Manoj Pakhre lost the will to fight TB when his family lost interest in supporting him. The 30-year-old would wait for his mother to pay him a visit, said hospital staff.
On May 28, when the wait became unbearable, he tried to kill himself by slitting his throat with a shaving blade. He survived the suicide attempt, but his body, by then wasted to 20 kilos, gave up soon. A few days after his death, his maternal uncle visited the hospital – Pakhre’s first visitor since he had been admitted to the hospital 18 months ago – only to be told that the body was in the morgue, awaiting a funeral.
While Pakhre’s body was cremated in the presence of his family members, many patients who pass away at the hospital in Sewri have a lonely last journey. According to hospital records, an unclaimed body of a patient is deposited every second day at the hospital’s morgue. Since 2008, more than 900 TB patients admitted to the hospital were abandoned. Their bodies were either taken to the Bhoiwada crematorium or sent to anatomy departments of medical colleges, to be used by medical students.
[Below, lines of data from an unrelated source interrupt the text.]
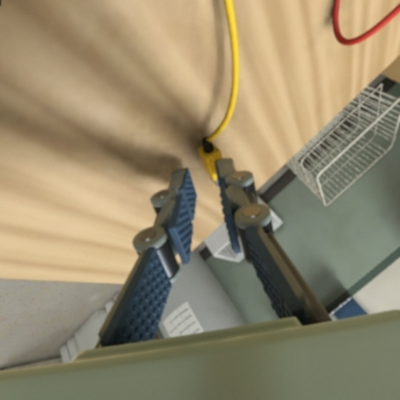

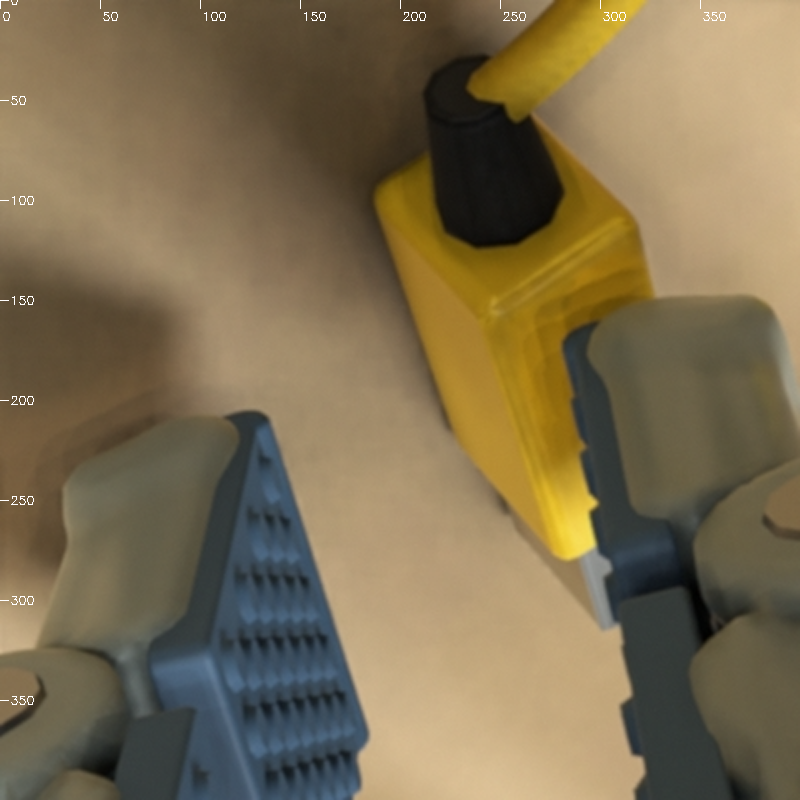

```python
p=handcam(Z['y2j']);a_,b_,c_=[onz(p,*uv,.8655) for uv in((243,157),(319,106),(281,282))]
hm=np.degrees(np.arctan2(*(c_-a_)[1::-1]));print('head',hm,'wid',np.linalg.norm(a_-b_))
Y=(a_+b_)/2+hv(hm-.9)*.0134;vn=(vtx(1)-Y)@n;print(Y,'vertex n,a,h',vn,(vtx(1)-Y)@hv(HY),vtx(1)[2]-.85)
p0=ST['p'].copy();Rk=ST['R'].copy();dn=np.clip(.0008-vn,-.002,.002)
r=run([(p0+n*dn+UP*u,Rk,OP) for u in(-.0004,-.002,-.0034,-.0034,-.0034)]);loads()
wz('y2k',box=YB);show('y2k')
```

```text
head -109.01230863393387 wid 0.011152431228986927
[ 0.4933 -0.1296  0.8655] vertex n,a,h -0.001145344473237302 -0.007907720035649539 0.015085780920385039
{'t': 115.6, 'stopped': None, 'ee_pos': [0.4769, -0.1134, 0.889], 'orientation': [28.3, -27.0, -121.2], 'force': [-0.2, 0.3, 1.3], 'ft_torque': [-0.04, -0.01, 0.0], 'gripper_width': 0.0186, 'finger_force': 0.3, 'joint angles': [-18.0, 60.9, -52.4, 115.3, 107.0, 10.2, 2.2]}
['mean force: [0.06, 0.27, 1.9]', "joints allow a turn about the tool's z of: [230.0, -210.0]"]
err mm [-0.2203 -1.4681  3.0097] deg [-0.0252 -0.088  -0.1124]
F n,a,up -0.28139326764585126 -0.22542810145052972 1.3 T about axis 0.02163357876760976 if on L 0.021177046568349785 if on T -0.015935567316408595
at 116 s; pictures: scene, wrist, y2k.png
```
Unlike other municipal hospitals where the wards are crowded with relatives and visitors, the corridors of this hospital wear a deserted look. The 1,200-odd patients here are largely left alone. “Relatives come during the first few weeks of hospitalisation, but when they learn the recovery will take long, they just disappear,” said a doctor working here for the past 35 years.
“We shouldn’t be quick to blame the relatives. TB does not get the attention that diseases such as cancer get; here, the relatives are at risk of contracting the disease. They live in small houses with children and other relatives. Everyone is worried about contracting the infection during a visit to the hospital.”